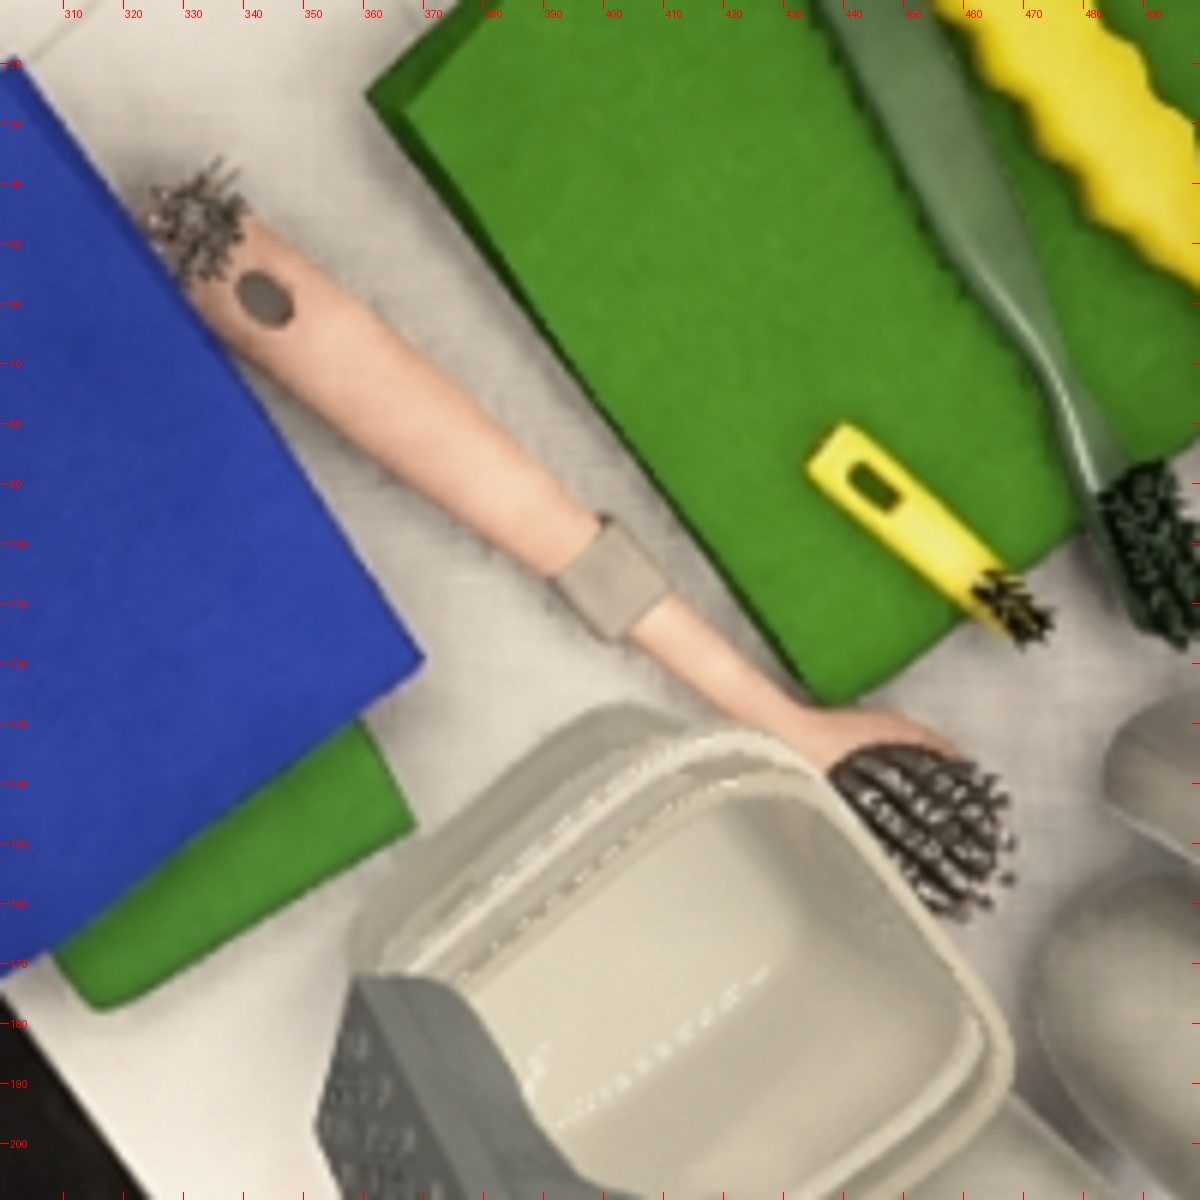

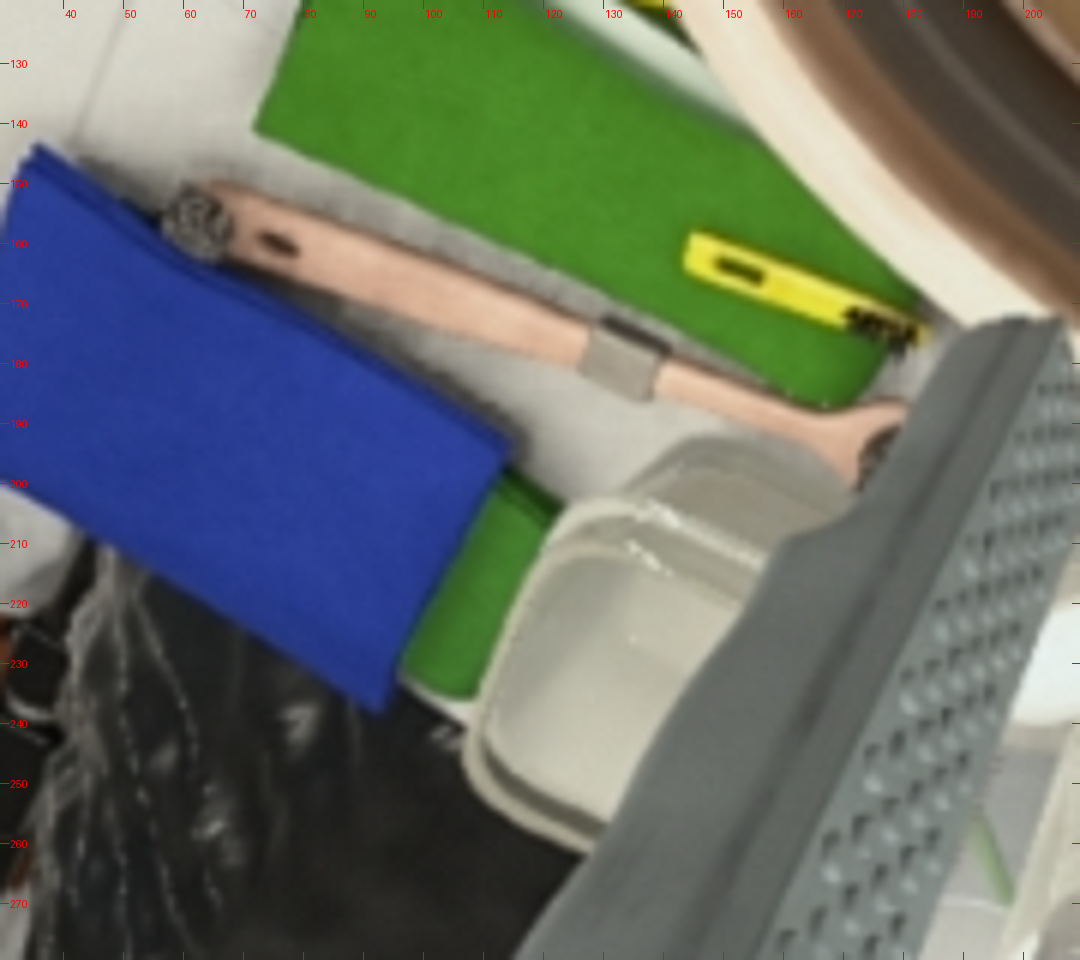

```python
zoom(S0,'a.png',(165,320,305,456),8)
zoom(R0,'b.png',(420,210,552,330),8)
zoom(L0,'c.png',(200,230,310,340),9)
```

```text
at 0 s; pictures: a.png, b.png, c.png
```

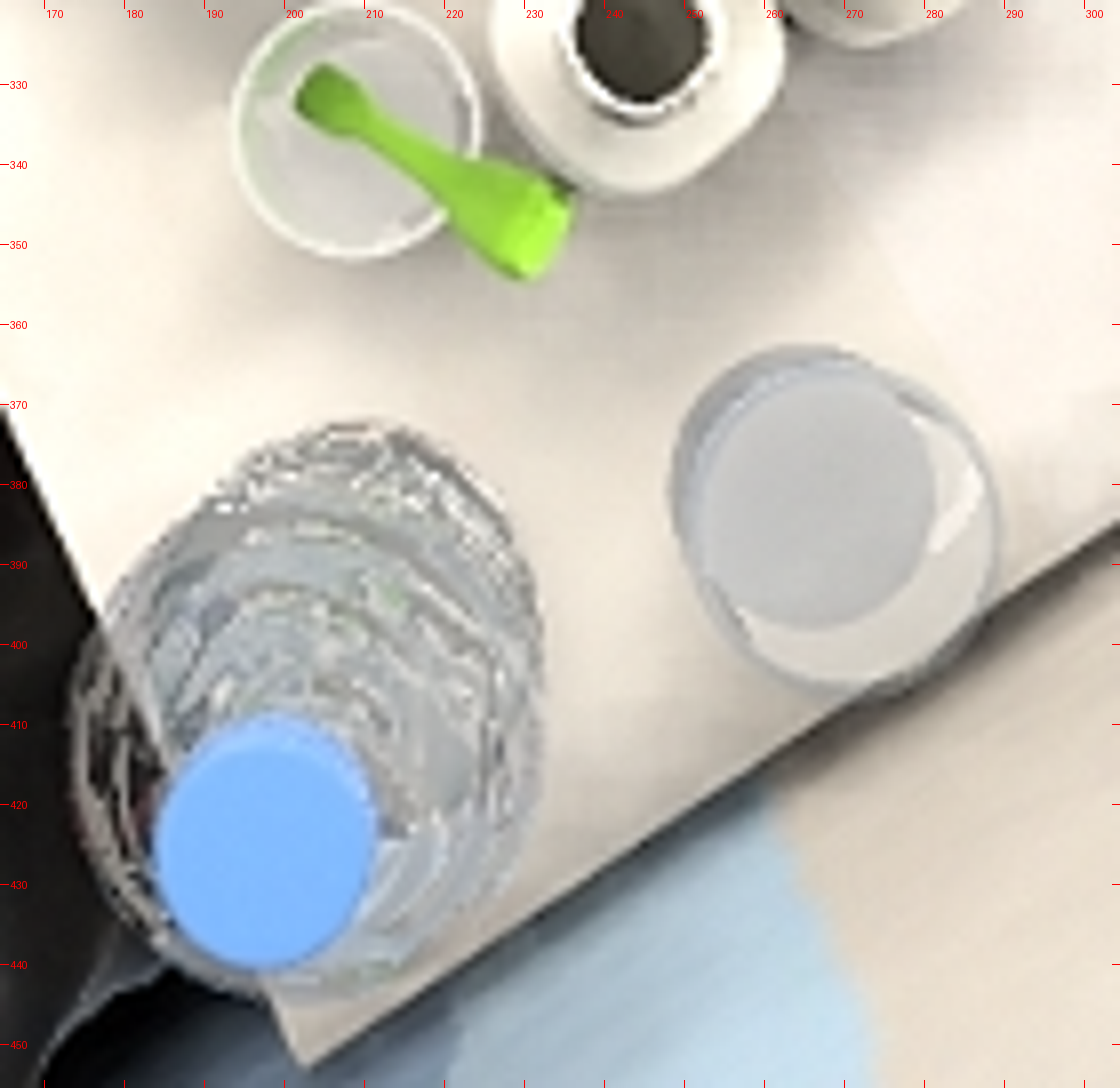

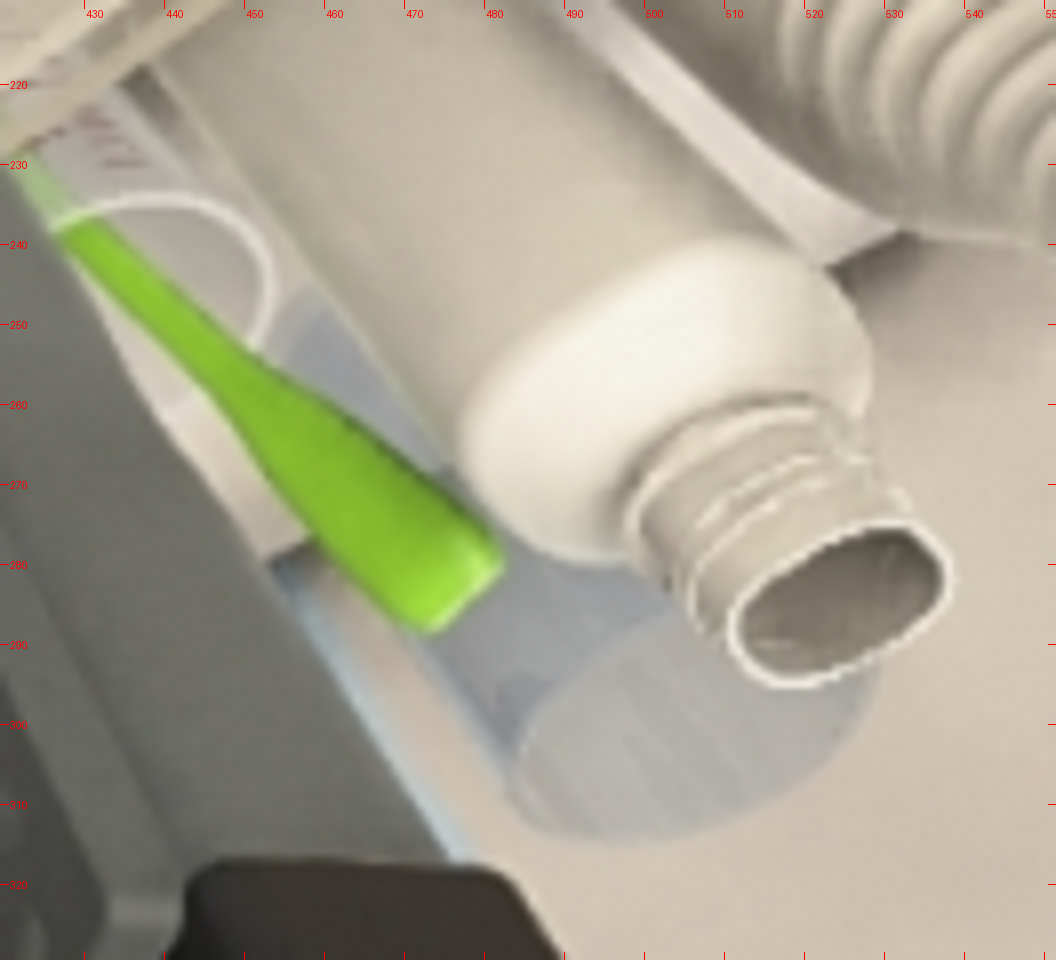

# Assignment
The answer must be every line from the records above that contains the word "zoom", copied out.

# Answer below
zoom(S0,'a.png',(165,320,305,456),8)
zoom(R0,'b.png',(420,210,552,330),8)
zoom(L0,'c.png',(200,230,310,340),9)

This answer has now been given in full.